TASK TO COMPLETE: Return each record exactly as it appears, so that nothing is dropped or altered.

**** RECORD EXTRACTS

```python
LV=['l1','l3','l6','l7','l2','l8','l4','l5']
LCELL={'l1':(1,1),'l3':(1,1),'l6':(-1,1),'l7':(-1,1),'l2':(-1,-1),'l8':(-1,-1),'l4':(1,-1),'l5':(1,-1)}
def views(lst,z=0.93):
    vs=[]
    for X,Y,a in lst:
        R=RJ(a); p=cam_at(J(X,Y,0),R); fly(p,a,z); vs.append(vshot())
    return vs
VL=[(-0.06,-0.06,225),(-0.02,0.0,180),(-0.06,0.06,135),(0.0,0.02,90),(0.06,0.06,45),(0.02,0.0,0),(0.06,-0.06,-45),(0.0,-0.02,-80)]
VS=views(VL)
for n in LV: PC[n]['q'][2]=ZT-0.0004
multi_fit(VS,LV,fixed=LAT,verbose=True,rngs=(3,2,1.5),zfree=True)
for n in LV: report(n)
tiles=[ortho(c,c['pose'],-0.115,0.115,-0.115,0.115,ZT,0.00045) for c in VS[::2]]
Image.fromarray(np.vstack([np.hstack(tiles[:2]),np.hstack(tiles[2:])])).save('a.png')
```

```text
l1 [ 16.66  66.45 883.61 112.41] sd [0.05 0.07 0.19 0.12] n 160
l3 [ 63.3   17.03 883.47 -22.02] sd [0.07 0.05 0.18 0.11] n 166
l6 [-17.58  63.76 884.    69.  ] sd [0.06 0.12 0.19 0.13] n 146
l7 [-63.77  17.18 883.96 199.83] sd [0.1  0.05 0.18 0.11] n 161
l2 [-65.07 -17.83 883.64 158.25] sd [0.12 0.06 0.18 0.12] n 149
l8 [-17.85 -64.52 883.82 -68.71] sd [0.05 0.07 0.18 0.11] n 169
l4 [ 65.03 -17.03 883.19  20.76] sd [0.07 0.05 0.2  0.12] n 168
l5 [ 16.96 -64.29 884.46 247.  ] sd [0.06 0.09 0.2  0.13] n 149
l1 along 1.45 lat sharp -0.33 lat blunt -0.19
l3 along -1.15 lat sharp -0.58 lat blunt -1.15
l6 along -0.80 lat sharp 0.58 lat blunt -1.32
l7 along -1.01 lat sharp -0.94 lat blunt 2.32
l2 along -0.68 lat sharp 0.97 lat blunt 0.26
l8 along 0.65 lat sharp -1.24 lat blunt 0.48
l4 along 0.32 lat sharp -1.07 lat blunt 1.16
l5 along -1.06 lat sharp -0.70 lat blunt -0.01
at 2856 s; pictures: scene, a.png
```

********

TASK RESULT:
```python
LV=['l1','l3','l6','l7','l2','l8','l4','l5']
LCELL={'l1':(1,1),'l3':(1,1),'l6':(-1,1),'l7':(-1,1),'l2':(-1,-1),'l8':(-1,-1),'l4':(1,-1),'l5':(1,-1)}
def views(lst,z=0.93):
    vs=[]
    for X,Y,a in lst:
        R=RJ(a); p=cam_at(J(X,Y,0),R); fly(p,a,z); vs.append(vshot())
    return vs
VL=[(-0.06,-0.06,225),(-0.02,0.0,180),(-0.06,0.06,135),(0.0,0.02,90),(0.06,0.06,45),(0.02,0.0,0),(0.06,-0.06,-45),(0.0,-0.02,-80)]
VS=views(VL)
for n in LV: PC[n]['q'][2]=ZT-0.0004
multi_fit(VS,LV,fixed=LAT,verbose=True,rngs=(3,2,1.5),zfree=True)
for n in LV: report(n)
tiles=[ortho(c,c['pose'],-0.115,0.115,-0.115,0.115,ZT,0.00045) for c in VS[::2]]
Image.fromarray(np.vstack([np.hstack(tiles[:2]),np.hstack(tiles[2:])])).save('a.png')
```

```text
l1 [ 16.66  66.45 883.61 112.41] sd [0.05 0.07 0.19 0.12] n 160
l3 [ 63.3   17.03 883.47 -22.02] sd [0.07 0.05 0.18 0.11] n 166
l6 [-17.58  63.76 884.    69.  ] sd [0.06 0.12 0.19 0.13] n 146
l7 [-63.77  17.18 883.96 199.83] sd [0.1  0.05 0.18 0.11] n 161
l2 [-65.07 -17.83 883.64 158.25] sd [0.12 0.06 0.18 0.12] n 149
l8 [-17.85 -64.52 883.82 -68.71] sd [0.05 0.07 0.18 0.11] n 169
l4 [ 65.03 -17.03 883.19  20.76] sd [0.07 0.05 0.2  0.12] n 168
l5 [ 16.96 -64.29 884.46 247.  ] sd [0.06 0.09 0.2  0.13] n 149
l1 along 1.45 lat sharp -0.33 lat blunt -0.19
l3 along -1.15 lat sharp -0.58 lat blunt -1.15
l6 along -0.80 lat sharp 0.58 lat blunt -1.32
l7 along -1.01 lat sharp -0.94 lat blunt 2.32
l2 along -0.68 lat sharp 0.97 lat blunt 0.26
l8 along 0.65 lat sharp -1.24 lat blunt 0.48
l4 along 0.32 lat sharp -1.07 lat blunt 1.16
l5 along -1.06 lat sharp -0.70 lat blunt -0.01
at 2856 s; pictures: scene, a.png
```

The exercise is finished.